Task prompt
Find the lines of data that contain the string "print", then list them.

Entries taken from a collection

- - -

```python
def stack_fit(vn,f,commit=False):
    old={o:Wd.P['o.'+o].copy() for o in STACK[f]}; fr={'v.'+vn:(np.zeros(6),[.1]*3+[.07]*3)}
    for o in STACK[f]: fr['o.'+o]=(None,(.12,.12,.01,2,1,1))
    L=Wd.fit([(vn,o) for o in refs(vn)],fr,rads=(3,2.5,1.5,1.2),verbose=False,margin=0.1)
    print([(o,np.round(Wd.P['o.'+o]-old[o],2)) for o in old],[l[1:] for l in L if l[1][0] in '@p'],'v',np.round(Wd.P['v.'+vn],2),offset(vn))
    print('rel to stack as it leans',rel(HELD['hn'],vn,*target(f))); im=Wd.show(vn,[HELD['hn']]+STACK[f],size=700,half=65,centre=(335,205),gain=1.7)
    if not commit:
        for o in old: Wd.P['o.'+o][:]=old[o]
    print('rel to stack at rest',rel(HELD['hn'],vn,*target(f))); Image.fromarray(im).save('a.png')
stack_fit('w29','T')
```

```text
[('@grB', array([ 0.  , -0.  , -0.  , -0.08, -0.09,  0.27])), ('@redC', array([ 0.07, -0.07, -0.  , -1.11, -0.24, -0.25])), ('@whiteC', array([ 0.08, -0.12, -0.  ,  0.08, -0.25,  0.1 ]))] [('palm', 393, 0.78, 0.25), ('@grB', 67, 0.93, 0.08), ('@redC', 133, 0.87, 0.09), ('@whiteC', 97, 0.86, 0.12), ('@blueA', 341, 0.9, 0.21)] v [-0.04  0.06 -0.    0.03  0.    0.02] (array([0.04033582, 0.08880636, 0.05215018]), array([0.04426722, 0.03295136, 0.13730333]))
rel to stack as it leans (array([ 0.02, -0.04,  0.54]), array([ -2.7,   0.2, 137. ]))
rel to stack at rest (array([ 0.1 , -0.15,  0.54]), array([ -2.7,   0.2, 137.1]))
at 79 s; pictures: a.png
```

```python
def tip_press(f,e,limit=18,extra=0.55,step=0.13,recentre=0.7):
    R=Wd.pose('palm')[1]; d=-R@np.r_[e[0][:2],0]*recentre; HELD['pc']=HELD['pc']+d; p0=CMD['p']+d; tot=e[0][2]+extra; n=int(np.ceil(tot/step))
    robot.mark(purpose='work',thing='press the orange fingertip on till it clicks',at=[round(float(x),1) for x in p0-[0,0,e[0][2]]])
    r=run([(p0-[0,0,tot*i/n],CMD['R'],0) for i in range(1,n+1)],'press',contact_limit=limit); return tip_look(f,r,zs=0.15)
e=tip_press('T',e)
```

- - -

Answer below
    print([(o,np.round(Wd.P['o.'+o]-old[o],2)) for o in old],[l[1:] for l in L if l[1][0] in '@p'],'v',np.round(Wd.P['v.'+vn],2),offset(vn))
    print('rel to stack as it leans',rel(HELD['hn'],vn,*target(f))); im=Wd.show(vn,[HELD['hn']]+STACK[f],size=700,half=65,centre=(335,205),gain=1.7)
    print('rel to stack at rest',rel(HELD['hn'],vn,*target(f))); Image.fromarray(im).save('a.png')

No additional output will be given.